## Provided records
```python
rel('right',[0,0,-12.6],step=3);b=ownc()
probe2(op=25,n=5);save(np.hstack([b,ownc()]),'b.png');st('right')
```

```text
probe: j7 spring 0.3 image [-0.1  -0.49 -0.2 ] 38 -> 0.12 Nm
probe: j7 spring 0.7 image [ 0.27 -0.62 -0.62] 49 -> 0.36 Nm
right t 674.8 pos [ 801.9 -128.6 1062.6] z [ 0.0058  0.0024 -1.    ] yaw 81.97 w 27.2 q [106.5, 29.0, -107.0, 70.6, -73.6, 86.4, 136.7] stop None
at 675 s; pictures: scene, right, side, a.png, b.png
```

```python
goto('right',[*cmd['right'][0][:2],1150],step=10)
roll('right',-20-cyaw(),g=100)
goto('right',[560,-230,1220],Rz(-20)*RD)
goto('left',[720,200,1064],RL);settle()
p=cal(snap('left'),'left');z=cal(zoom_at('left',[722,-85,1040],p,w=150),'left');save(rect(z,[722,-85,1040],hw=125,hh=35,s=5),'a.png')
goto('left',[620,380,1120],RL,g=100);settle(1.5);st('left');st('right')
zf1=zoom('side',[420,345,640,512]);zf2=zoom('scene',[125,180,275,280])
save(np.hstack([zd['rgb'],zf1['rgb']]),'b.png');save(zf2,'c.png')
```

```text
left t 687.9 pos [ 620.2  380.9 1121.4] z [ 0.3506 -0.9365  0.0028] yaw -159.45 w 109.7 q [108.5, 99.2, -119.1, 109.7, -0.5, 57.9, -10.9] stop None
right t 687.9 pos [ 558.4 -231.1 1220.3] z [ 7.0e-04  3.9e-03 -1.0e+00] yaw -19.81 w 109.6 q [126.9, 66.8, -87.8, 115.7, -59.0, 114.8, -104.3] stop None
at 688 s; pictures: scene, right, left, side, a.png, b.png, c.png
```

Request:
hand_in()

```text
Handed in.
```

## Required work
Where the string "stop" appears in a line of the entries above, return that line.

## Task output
right t 674.8 pos [ 801.9 -128.6 1062.6] z [ 0.0058  0.0024 -1.    ] yaw 81.97 w 27.2 q [106.5, 29.0, -107.0, 70.6, -73.6, 86.4, 136.7] stop None
left t 687.9 pos [ 620.2  380.9 1121.4] z [ 0.3506 -0.9365  0.0028] yaw -159.45 w 109.7 q [108.5, 99.2, -119.1, 109.7, -0.5, 57.9, -10.9] stop None
right t 687.9 pos [ 558.4 -231.1 1220.3] z [ 7.0e-04  3.9e-03 -1.0e+00] yaw -19.81 w 109.6 q [126.9, 66.8, -87.8, 115.7, -59.0, 114.8, -104.3] stop None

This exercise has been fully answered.